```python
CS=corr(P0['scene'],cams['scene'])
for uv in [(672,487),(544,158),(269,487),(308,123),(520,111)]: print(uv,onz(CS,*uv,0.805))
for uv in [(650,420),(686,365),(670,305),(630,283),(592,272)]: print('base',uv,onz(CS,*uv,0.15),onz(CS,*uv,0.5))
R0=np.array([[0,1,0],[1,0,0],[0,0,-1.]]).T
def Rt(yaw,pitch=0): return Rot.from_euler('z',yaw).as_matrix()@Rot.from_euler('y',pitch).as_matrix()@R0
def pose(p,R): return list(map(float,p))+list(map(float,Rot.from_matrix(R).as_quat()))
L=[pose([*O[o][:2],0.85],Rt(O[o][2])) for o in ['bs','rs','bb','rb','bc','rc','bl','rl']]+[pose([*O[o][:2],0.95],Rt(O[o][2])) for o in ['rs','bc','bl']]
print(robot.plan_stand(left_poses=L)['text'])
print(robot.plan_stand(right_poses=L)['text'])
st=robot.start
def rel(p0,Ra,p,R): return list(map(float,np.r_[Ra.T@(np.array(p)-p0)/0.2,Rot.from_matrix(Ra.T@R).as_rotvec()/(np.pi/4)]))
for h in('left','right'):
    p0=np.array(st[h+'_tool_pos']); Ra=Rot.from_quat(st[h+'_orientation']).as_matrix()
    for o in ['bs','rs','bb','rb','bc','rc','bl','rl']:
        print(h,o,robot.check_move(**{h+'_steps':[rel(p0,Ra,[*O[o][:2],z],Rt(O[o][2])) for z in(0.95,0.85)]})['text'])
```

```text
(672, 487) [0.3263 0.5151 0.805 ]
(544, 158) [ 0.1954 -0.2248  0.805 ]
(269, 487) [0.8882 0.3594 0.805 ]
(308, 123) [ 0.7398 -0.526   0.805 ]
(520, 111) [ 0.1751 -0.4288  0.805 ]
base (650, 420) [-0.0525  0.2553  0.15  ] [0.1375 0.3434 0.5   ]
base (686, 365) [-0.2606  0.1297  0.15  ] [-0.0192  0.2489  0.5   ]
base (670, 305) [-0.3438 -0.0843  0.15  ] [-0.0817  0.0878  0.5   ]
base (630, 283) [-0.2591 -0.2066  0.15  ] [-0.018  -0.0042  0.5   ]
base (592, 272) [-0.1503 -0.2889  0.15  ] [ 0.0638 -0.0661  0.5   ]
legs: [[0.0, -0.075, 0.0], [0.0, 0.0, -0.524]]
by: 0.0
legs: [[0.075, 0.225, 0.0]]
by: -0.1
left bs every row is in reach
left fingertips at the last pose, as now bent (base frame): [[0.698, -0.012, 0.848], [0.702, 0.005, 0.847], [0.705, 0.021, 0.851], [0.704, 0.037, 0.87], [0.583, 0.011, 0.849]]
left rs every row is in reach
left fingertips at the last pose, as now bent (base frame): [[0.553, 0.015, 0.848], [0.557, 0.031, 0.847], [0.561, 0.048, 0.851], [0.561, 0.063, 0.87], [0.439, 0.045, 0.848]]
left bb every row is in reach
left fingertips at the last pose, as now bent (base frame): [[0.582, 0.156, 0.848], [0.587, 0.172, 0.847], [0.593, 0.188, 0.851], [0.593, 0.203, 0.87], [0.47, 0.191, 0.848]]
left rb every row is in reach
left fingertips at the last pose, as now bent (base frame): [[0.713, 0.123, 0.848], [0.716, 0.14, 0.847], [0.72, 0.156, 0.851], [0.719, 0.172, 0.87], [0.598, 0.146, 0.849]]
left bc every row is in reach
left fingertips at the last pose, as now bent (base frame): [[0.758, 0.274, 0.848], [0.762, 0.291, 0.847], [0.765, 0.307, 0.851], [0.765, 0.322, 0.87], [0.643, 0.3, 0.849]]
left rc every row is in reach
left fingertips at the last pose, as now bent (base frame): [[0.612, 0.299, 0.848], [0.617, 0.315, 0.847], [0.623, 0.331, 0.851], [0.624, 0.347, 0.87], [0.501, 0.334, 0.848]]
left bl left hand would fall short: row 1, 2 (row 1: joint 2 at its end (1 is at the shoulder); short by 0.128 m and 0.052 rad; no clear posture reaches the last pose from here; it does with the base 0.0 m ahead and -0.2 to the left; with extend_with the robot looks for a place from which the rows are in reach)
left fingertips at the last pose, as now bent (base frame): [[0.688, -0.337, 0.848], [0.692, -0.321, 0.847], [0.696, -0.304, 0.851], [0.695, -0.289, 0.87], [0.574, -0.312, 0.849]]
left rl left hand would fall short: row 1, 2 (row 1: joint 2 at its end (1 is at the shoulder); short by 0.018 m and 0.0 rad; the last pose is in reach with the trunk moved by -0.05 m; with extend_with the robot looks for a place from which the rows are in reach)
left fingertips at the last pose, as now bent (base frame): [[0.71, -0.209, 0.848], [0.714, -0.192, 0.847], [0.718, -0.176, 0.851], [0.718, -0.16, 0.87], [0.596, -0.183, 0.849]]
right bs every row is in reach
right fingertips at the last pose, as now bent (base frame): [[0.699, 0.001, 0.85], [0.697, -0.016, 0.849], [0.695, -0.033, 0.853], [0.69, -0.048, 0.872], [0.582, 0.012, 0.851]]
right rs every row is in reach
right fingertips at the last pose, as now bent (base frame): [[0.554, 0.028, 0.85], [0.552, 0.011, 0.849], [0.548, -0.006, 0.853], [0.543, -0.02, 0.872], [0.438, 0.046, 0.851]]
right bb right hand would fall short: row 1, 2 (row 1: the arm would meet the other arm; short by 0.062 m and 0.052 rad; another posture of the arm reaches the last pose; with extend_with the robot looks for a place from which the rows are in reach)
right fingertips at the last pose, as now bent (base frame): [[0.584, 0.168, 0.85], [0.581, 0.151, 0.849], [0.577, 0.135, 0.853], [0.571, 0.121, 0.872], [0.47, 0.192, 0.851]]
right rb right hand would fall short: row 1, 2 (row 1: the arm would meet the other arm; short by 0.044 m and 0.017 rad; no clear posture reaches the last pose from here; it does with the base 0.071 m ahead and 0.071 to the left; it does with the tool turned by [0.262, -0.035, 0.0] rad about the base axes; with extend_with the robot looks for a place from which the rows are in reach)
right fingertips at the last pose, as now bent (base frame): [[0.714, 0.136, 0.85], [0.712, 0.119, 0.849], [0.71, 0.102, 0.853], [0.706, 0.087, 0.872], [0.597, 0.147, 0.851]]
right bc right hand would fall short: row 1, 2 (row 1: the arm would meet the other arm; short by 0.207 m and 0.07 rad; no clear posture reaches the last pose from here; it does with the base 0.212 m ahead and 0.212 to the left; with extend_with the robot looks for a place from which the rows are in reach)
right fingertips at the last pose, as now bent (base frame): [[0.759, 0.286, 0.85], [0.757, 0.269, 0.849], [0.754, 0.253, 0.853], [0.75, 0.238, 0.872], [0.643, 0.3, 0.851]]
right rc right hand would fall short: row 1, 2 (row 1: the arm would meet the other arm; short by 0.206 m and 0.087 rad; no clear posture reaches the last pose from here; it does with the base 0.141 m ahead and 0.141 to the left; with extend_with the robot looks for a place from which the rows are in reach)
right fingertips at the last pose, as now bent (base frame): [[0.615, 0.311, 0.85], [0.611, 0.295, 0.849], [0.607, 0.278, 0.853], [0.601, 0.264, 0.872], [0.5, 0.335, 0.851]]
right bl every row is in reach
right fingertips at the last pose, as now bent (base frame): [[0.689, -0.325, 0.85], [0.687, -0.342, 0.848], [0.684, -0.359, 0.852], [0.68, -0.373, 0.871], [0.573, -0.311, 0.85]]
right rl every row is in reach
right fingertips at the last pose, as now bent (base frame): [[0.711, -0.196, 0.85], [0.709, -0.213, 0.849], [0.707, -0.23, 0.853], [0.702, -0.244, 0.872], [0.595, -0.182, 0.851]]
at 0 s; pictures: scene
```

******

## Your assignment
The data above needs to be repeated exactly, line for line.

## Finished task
```python
CS=corr(P0['scene'],cams['scene'])
for uv in [(672,487),(544,158),(269,487),(308,123),(520,111)]: print(uv,onz(CS,*uv,0.805))
for uv in [(650,420),(686,365),(670,305),(630,283),(592,272)]: print('base',uv,onz(CS,*uv,0.15),onz(CS,*uv,0.5))
R0=np.array([[0,1,0],[1,0,0],[0,0,-1.]]).T
def Rt(yaw,pitch=0): return Rot.from_euler('z',yaw).as_matrix()@Rot.from_euler('y',pitch).as_matrix()@R0
def pose(p,R): return list(map(float,p))+list(map(float,Rot.from_matrix(R).as_quat()))
L=[pose([*O[o][:2],0.85],Rt(O[o][2])) for o in ['bs','rs','bb','rb','bc','rc','bl','rl']]+[pose([*O[o][:2],0.95],Rt(O[o][2])) for o in ['rs','bc','bl']]
print(robot.plan_stand(left_poses=L)['text'])
print(robot.plan_stand(right_poses=L)['text'])
st=robot.start
def rel(p0,Ra,p,R): return list(map(float,np.r_[Ra.T@(np.array(p)-p0)/0.2,Rot.from_matrix(Ra.T@R).as_rotvec()/(np.pi/4)]))
for h in('left','right'):
    p0=np.array(st[h+'_tool_pos']); Ra=Rot.from_quat(st[h+'_orientation']).as_matrix()
    for o in ['bs','rs','bb','rb','bc','rc','bl','rl']:
        print(h,o,robot.check_move(**{h+'_steps':[rel(p0,Ra,[*O[o][:2],z],Rt(O[o][2])) for z in(0.95,0.85)]})['text'])
```

```text
(672, 487) [0.3263 0.5151 0.805 ]
(544, 158) [ 0.1954 -0.2248  0.805 ]
(269, 487) [0.8882 0.3594 0.805 ]
(308, 123) [ 0.7398 -0.526   0.805 ]
(520, 111) [ 0.1751 -0.4288  0.805 ]
base (650, 420) [-0.0525  0.2553  0.15  ] [0.1375 0.3434 0.5   ]
base (686, 365) [-0.2606  0.1297  0.15  ] [-0.0192  0.2489  0.5   ]
base (670, 305) [-0.3438 -0.0843  0.15  ] [-0.0817  0.0878  0.5   ]
base (630, 283) [-0.2591 -0.2066  0.15  ] [-0.018  -0.0042  0.5   ]
base (592, 272) [-0.1503 -0.2889  0.15  ] [ 0.0638 -0.0661  0.5   ]
legs: [[0.0, -0.075, 0.0], [0.0, 0.0, -0.524]]
by: 0.0
legs: [[0.075, 0.225, 0.0]]
by: -0.1
left bs every row is in reach
left fingertips at the last pose, as now bent (base frame): [[0.698, -0.012, 0.848], [0.702, 0.005, 0.847], [0.705, 0.021, 0.851], [0.704, 0.037, 0.87], [0.583, 0.011, 0.849]]
left rs every row is in reach
left fingertips at the last pose, as now bent (base frame): [[0.553, 0.015, 0.848], [0.557, 0.031, 0.847], [0.561, 0.048, 0.851], [0.561, 0.063, 0.87], [0.439, 0.045, 0.848]]
left bb every row is in reach
left fingertips at the last pose, as now bent (base frame): [[0.582, 0.156, 0.848], [0.587, 0.172, 0.847], [0.593, 0.188, 0.851], [0.593, 0.203, 0.87], [0.47, 0.191, 0.848]]
left rb every row is in reach
left fingertips at the last pose, as now bent (base frame): [[0.713, 0.123, 0.848], [0.716, 0.14, 0.847], [0.72, 0.156, 0.851], [0.719, 0.172, 0.87], [0.598, 0.146, 0.849]]
left bc every row is in reach
left fingertips at the last pose, as now bent (base frame): [[0.758, 0.274, 0.848], [0.762, 0.291, 0.847], [0.765, 0.307, 0.851], [0.765, 0.322, 0.87], [0.643, 0.3, 0.849]]
left rc every row is in reach
left fingertips at the last pose, as now bent (base frame): [[0.612, 0.299, 0.848], [0.617, 0.315, 0.847], [0.623, 0.331, 0.851], [0.624, 0.347, 0.87], [0.501, 0.334, 0.848]]
left bl left hand would fall short: row 1, 2 (row 1: joint 2 at its end (1 is at the shoulder); short by 0.128 m and 0.052 rad; no clear posture reaches the last pose from here; it does with the base 0.0 m ahead and -0.2 to the left; with extend_with the robot looks for a place from which the rows are in reach)
left fingertips at the last pose, as now bent (base frame): [[0.688, -0.337, 0.848], [0.692, -0.321, 0.847], [0.696, -0.304, 0.851], [0.695, -0.289, 0.87], [0.574, -0.312, 0.849]]
left rl left hand would fall short: row 1, 2 (row 1: joint 2 at its end (1 is at the shoulder); short by 0.018 m and 0.0 rad; the last pose is in reach with the trunk moved by -0.05 m; with extend_with the robot looks for a place from which the rows are in reach)
left fingertips at the last pose, as now bent (base frame): [[0.71, -0.209, 0.848], [0.714, -0.192, 0.847], [0.718, -0.176, 0.851], [0.718, -0.16, 0.87], [0.596, -0.183, 0.849]]
right bs every row is in reach
right fingertips at the last pose, as now bent (base frame): [[0.699, 0.001, 0.85], [0.697, -0.016, 0.849], [0.695, -0.033, 0.853], [0.69, -0.048, 0.872], [0.582, 0.012, 0.851]]
right rs every row is in reach
right fingertips at the last pose, as now bent (base frame): [[0.554, 0.028, 0.85], [0.552, 0.011, 0.849], [0.548, -0.006, 0.853], [0.543, -0.02, 0.872], [0.438, 0.046, 0.851]]
right bb right hand would fall short: row 1, 2 (row 1: the arm would meet the other arm; short by 0.062 m and 0.052 rad; another posture of the arm reaches the last pose; with extend_with the robot looks for a place from which the rows are in reach)
right fingertips at the last pose, as now bent (base frame): [[0.584, 0.168, 0.85], [0.581, 0.151, 0.849], [0.577, 0.135, 0.853], [0.571, 0.121, 0.872], [0.47, 0.192, 0.851]]
right rb right hand would fall short: row 1, 2 (row 1: the arm would meet the other arm; short by 0.044 m and 0.017 rad; no clear posture reaches the last pose from here; it does with the base 0.071 m ahead and 0.071 to the left; it does with the tool turned by [0.262, -0.035, 0.0] rad about the base axes; with extend_with the robot looks for a place from which the rows are in reach)
right fingertips at the last pose, as now bent (base frame): [[0.714, 0.136, 0.85], [0.712, 0.119, 0.849], [0.71, 0.102, 0.853], [0.706, 0.087, 0.872], [0.597, 0.147, 0.851]]
right bc right hand would fall short: row 1, 2 (row 1: the arm would meet the other arm; short by 0.207 m and 0.07 rad; no clear posture reaches the last pose from here; it does with the base 0.212 m ahead and 0.212 to the left; with extend_with the robot looks for a place from which the rows are in reach)
right fingertips at the last pose, as now bent (base frame): [[0.759, 0.286, 0.85], [0.757, 0.269, 0.849], [0.754, 0.253, 0.853], [0.75, 0.238, 0.872], [0.643, 0.3, 0.851]]
right rc right hand would fall short: row 1, 2 (row 1: the arm would meet the other arm; short by 0.206 m and 0.087 rad; no clear posture reaches the last pose from here; it does with the base 0.141 m ahead and 0.141 to the left; with extend_with the robot looks for a place from which the rows are in reach)
right fingertips at the last pose, as now bent (base frame): [[0.615, 0.311, 0.85], [0.611, 0.295, 0.849], [0.607, 0.278, 0.853], [0.601, 0.264, 0.872], [0.5, 0.335, 0.851]]
right bl every row is in reach
right fingertips at the last pose, as now bent (base frame): [[0.689, -0.325, 0.85], [0.687, -0.342, 0.848], [0.684, -0.359, 0.852], [0.68, -0.373, 0.871], [0.573, -0.311, 0.85]]
right rl every row is in reach
right fingertips at the last pose, as now bent (base frame): [[0.711, -0.196, 0.85], [0.709, -0.213, 0.849], [0.707, -0.23, 0.853], [0.702, -0.244, 0.872], [0.595, -0.182, 0.851]]
at 0 s; pictures: scene
```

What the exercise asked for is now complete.